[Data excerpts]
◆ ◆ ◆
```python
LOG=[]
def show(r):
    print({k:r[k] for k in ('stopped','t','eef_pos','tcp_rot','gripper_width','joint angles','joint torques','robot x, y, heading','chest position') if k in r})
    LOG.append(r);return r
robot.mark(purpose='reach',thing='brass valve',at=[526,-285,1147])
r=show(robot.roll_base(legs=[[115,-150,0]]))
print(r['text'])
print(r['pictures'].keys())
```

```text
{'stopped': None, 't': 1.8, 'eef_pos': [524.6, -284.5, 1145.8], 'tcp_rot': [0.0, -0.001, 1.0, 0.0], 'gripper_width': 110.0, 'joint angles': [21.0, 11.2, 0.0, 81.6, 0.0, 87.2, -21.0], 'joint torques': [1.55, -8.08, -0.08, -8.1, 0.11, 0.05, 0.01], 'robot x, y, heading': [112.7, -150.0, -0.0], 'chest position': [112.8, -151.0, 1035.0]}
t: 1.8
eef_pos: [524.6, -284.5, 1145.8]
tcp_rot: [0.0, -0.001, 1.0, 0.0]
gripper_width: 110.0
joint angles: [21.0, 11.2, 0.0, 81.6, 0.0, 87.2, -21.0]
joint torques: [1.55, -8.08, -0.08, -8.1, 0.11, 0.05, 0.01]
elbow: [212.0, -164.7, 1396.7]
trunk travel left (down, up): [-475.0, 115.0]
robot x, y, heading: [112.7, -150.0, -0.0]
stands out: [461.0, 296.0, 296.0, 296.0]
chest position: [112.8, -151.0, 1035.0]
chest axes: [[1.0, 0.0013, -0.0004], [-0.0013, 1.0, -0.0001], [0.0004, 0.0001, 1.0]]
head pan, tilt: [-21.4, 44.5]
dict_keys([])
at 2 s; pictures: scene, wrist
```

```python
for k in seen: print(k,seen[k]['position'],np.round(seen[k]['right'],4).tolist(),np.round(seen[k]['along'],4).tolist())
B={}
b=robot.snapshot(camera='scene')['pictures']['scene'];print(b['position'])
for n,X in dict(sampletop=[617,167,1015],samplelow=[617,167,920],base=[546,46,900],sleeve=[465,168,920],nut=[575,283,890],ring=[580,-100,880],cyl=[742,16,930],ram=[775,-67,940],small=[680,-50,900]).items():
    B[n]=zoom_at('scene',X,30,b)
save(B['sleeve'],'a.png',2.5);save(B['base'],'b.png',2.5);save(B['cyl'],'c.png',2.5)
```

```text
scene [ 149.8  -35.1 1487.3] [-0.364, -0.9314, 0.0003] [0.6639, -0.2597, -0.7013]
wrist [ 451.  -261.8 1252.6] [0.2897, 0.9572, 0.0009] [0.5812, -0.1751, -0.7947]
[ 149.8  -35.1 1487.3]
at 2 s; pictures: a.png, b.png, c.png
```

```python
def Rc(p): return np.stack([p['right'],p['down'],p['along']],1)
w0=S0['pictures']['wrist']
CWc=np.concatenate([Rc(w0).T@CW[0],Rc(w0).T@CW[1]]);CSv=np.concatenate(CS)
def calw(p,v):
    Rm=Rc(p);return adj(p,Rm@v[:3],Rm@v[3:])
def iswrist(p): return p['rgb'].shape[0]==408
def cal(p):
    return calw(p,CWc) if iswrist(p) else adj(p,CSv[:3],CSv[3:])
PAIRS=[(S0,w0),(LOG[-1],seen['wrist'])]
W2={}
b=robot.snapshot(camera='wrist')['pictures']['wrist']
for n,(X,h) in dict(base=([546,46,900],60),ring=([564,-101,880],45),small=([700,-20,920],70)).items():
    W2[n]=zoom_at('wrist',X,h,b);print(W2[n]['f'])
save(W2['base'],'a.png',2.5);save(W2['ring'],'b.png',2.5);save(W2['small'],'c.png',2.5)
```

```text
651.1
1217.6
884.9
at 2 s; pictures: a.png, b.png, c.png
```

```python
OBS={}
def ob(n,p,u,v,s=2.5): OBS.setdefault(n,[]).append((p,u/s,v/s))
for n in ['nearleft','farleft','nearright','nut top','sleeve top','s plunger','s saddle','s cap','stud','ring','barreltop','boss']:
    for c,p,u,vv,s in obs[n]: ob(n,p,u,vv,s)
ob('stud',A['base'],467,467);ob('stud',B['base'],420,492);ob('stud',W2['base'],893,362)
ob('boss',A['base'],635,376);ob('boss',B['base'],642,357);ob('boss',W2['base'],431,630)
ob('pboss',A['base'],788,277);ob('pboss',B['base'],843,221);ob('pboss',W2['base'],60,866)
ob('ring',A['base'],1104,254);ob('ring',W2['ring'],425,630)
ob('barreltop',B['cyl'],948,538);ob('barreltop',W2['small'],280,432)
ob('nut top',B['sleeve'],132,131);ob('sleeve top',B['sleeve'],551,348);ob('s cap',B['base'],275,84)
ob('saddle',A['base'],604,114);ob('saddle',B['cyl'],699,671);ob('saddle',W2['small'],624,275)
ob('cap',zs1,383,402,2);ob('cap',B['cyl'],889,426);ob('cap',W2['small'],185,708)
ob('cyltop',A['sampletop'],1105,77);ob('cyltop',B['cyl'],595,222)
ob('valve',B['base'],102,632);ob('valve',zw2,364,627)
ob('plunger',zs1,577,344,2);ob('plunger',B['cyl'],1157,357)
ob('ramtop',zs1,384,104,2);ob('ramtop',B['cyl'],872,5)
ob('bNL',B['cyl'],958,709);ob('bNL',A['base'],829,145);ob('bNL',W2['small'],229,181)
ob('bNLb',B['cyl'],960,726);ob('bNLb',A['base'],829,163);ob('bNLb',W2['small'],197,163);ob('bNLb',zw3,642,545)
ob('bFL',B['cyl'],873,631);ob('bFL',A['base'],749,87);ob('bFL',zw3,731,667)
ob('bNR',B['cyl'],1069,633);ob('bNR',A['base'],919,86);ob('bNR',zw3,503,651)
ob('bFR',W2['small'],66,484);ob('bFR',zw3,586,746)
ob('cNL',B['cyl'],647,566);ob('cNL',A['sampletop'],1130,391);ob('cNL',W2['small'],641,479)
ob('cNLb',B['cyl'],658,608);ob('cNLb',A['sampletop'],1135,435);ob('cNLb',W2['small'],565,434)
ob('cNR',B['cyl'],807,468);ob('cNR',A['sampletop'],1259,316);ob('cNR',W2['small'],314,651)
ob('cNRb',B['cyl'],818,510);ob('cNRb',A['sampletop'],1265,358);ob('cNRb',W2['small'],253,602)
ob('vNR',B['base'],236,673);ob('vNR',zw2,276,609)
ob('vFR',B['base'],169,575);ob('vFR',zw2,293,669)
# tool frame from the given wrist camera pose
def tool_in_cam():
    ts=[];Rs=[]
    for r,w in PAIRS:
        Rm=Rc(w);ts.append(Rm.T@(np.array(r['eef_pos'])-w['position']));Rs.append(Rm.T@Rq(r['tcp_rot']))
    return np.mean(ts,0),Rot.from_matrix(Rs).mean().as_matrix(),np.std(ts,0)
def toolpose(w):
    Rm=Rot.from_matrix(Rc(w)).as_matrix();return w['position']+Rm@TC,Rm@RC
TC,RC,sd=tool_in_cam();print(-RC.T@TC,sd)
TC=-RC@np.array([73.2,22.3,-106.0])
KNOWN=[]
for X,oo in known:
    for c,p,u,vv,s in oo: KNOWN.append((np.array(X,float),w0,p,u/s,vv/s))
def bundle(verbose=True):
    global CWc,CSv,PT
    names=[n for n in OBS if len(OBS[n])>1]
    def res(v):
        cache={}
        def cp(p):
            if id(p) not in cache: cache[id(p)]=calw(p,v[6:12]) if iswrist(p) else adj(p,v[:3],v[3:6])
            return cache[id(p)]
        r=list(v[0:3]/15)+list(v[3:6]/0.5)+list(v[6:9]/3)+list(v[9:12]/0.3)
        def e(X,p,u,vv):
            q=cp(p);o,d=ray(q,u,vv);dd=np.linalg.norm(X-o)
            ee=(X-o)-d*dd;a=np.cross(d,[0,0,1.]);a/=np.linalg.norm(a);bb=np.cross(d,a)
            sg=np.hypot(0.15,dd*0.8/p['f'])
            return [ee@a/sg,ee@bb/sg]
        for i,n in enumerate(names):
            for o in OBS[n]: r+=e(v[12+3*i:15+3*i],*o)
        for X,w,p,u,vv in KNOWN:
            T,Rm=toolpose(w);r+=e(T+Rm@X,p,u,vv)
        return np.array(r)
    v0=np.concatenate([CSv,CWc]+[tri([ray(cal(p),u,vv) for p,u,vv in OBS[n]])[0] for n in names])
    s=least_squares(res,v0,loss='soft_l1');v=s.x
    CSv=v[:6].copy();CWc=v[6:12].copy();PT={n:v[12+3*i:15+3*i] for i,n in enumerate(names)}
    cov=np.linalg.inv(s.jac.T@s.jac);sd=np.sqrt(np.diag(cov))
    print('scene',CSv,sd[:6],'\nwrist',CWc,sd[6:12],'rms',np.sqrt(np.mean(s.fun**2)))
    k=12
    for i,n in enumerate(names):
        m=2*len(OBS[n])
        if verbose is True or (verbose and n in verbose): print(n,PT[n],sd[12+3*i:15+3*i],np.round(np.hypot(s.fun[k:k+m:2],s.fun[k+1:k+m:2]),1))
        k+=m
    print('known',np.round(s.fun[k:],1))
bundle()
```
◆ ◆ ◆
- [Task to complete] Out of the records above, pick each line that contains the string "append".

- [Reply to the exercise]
    LOG.append(r);return r
def ob(n,p,u,v,s=2.5): OBS.setdefault(n,[]).append((p,u/s,v/s))
        Rm=Rc(w);ts.append(Rm.T@(np.array(r['eef_pos'])-w['position']));Rs.append(Rm.T@Rq(r['tcp_rot']))
    for c,p,u,vv,s in oo: KNOWN.append((np.array(X,float),w0,p,u/s,vv/s))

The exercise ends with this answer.